La ciencia -y el mercado- se empeñan cada año en el descubrimiento de nuevos superalimentos. Cada año, cien novedades. Según la Organización Mundial de la Salud, los superalimentos son aquellos beneficiosos para la salud y, por lo general, ricos en vitaminas, antioxidantes y grasas saludables. Las grandes marcas dedicadas a la alimentación, ávidas de colocar novedades que respondan a esos parámetros tan en boga hace años, inundan los lineales de los supermercados de semillas de chía, arándanos, bayas de goji o de productos que incorporan jengibre. Y así llegan a nuestras vidas cosas tan exóticas como el aceite de coco, la espirulina o la col kale, la lúcuma, los frijoles de soja o la maca, que es una especie de rábano andino al que se le atribuye un aporte extra de energía e incluso capacidades relacionadas con la fertilidad. Otra cosa sería saber qué productos arraigan, porque la mayoría se intuyen efímeros.

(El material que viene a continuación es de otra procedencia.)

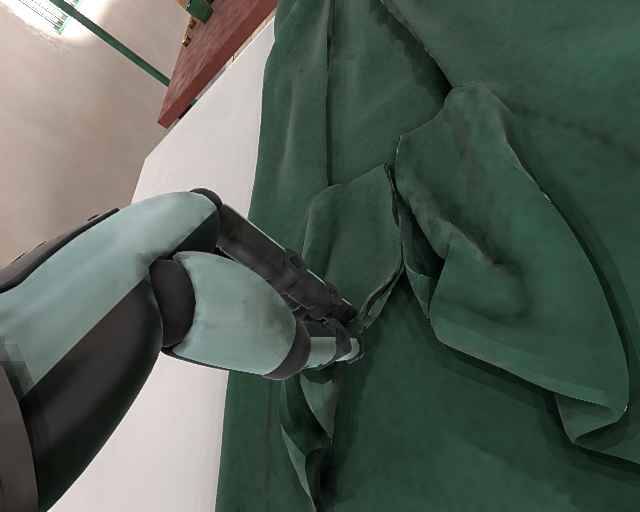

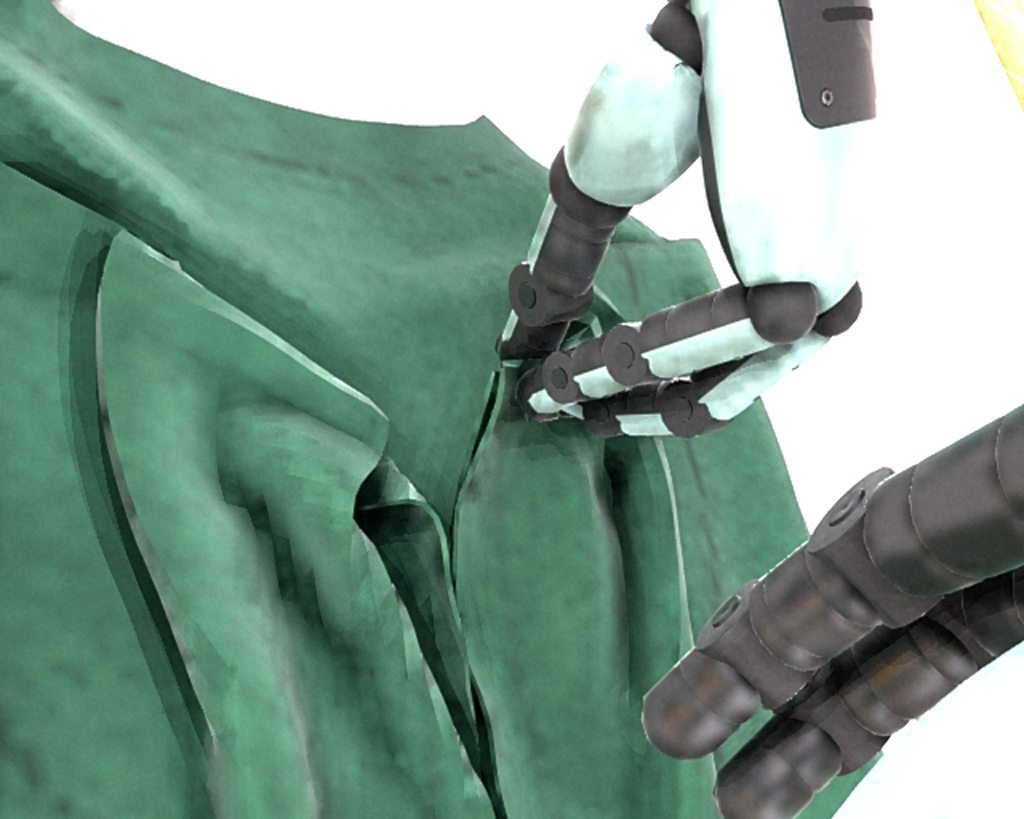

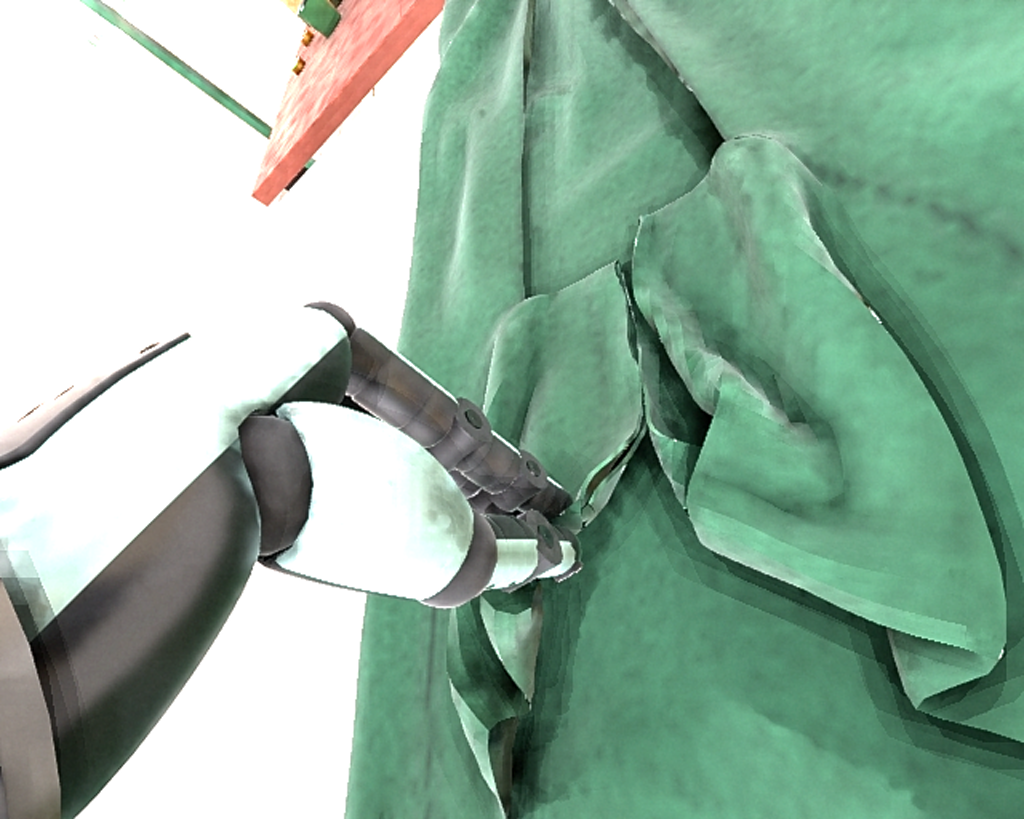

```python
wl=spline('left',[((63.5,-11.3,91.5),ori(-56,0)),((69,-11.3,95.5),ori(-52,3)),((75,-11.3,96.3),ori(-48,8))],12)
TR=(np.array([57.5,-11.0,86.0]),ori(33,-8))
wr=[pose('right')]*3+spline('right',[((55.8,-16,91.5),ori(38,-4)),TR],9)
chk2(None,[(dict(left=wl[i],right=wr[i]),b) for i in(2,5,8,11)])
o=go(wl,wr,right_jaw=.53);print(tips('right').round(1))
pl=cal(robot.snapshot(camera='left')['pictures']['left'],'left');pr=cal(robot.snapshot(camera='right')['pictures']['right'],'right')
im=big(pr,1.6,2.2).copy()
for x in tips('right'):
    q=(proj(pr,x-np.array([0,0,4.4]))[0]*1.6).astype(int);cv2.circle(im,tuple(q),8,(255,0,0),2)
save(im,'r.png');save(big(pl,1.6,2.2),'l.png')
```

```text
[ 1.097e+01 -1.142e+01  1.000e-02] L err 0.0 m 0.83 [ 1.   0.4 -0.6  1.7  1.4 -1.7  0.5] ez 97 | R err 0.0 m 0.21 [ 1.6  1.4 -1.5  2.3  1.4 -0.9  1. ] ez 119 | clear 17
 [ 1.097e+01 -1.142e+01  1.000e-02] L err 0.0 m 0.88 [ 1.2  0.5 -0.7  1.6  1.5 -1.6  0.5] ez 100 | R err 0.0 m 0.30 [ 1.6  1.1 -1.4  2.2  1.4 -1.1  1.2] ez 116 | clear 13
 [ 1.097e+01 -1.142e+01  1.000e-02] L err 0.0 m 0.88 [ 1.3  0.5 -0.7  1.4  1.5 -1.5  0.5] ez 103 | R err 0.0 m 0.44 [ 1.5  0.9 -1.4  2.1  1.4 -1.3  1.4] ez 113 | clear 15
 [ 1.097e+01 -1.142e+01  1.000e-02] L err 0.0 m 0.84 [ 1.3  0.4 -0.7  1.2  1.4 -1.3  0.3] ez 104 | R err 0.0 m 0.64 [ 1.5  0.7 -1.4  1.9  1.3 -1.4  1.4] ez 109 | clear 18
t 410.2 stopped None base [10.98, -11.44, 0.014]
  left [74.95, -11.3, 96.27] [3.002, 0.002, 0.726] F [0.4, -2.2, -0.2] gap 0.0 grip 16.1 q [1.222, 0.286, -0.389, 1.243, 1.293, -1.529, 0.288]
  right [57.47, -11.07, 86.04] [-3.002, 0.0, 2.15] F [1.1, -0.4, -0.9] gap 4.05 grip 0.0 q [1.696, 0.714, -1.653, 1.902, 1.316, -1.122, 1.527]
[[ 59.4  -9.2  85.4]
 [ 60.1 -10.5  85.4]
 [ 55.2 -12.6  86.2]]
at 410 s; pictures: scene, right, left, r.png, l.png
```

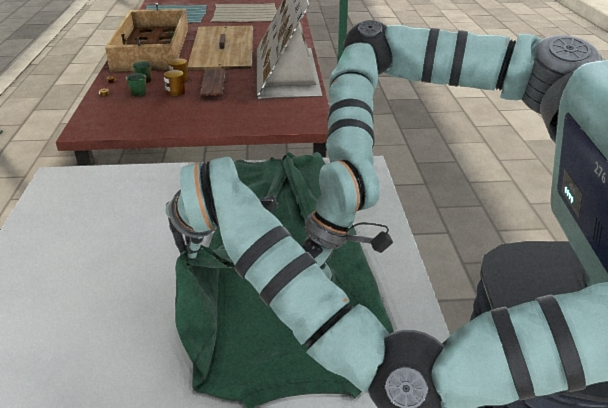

Ahora, cuando hay que ir pensando en sacar el chubasquero del altillo y el fresco cae al amanecer y a la tarde, empieza el regreso a los fogones. En las cocinas españolas se desata un ceremonial perezoso de sustitución de las sopas frías. Al tiempo, como en una coreografía no ensayada pero que se repite desde tiempos inmemoriales, se desempolvan las ollas y se empiezan a elaborar los guisos, potajes y sopas que anticipan el invierno. Necesitamos mantener la temperatura corporal para compensar el frío externo y la forma más fácil de hacerlo es tirar de una fuente externa como es la comida caliente. Es eso que queremos decir cuando exclamamos popularmente que “lo pide el cuerpo”. Y llegados a este punto podemos afirmar que los españoles tenemos nuestros superalimentos: garbanzos, lentejas y alubias, con todas sus variantes. De hecho, la oferta supera el centenar de productos aunque el consumo masivo se reduce a media docena. Las legumbres –la semilla seca de las leguminosas, limpia y separada de la vaina- acompañan al hombre mediterráneo desde que el mundo es mundo. Como Obélix, todos los españoles nos caímos dentro de una marmita de legumbres cuando pequeños.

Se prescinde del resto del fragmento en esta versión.